L’atteinte de ce milliard d’euros ne constitue pas l’alpha et l’oméga de ce que HDI Global veut faire en France. Il sera simplement la conséquence mécanique de notre travail au quotidien. L’on s’attache à se fixer des objectifs tangibles et concrets qui vont nous permettre de progresser pierre par pierre vers cette ambition. Par exemple, le concept de « contract certainty » est souvent évoqué. Nous avons l’ambition d’atteindre cet objectif à un horizon 2028 sur nos grands clients du CAC 40. C’est une des conditions pour continuer à délivrer une qualité de service qui fait notre signature et, en conséquence, d’avoir des taux de rétention très élevés. Nous nous inscrivons d’une façon plus générale dans le plan stratégique du groupe Xcelerate29, afin de renforcer notre performance financière à long terme et de souligner notre engagement envers l’excellence sur l’ensemble de la chaîne de valeur. En France, cela passera par l’élargissement de notre offre avec l’arrivée des spécialités (PVT et CPRI) et un renforcement de notre offre sur le segment de l’upper middle market. À noter que le groupe Talanx a commencé l’exercice 2026 avec un très bon premier trimestre et a significativement dépassé le consensus des analystes (673 M€) avec un résultat consolidé préliminaire de 774 M€ (contre 604 M€ précédemment).
Justement, le développement du segment middle market-ETI constitue un axe stratégique de développement majeur pour le groupe. Quelles sont vos cibles commerciales ?
Nous sommes déjà bien présents sur ce segment essentiellement en dommages et RC. Nous avons pris le temps de travailler en profondeur notre offre et notre segmentation, et avons créé des verticales comme celle des sciences de la vie, sur laquelle nous sommes maintenant à même de répondre avec une offre packagée et qui répond aux vrais enjeux de ce secteur. Nous travaillons également sur de la RC prestataire nucléaire avec quelques courtiers spécialisés. Nous ne sommes pas les seuls sur le marché, mais nous souhaitons nous inscrire dans la durée.
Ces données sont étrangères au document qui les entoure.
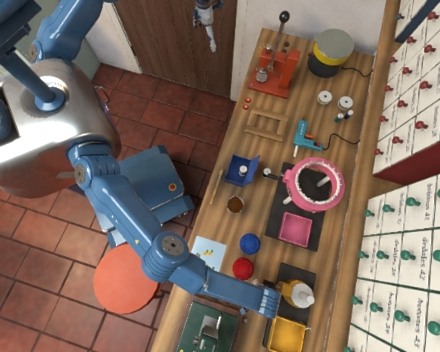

Chez HDI Global, une affaire dure en moyenne plus de dix années. On entend beaucoup dire que le middle market est un marché très transactionnel mais je pense au contraire que les assurés sont très sensibles au fait d’avoir des assureurs qui les accompagnent dans le temps. Le savoir-faire que nous avons sur les grands comptes et nos programmes internationaux doivent pouvoir bénéficier à des ETI en phase de croissance.
Quels sont les autres grands axes de développement en France ?
Nous avons la volonté de poursuivre le rééquilibrage de notre portefeuille, aujourd’hui majoritairement orienté « dommages », en nous diversifiant sur des branches comme les flottes automobiles, la construction ou encore le transport. L’autre grand sujet est celui des « océans bleus » et des opportunités de demain : nous avons ouvert l’affinitaire avec l’ADN de notre vision de long terme et démarré les risques ESG et Political Violence and Terrorism. Nous étudions enfin l’opportunité d’arriver sur le risque aviation en fin d’année, pour avoir un département « spécialités » le plus complet possible en 2027.
Le marché des grands risques se concentre, à l’image du rachat de Beazley par Zurich. Quel rôle veut jouer HDI Global dans ce contexte ?
Nous sommes ouverts à la croissance externe. C’est quelque chose qui est partagé par HDI Global partout dans le monde, à condition que l’opération fasse sens. Comme vous le savez, HDI Global fait partie, comme Hannover Re, du groupe Talanx, qui pèse plus de 50 Md€ de primes collectées. C’est un ensemble puissant et profitable qui s’inscrit dans un esprit de croissance et de conquête.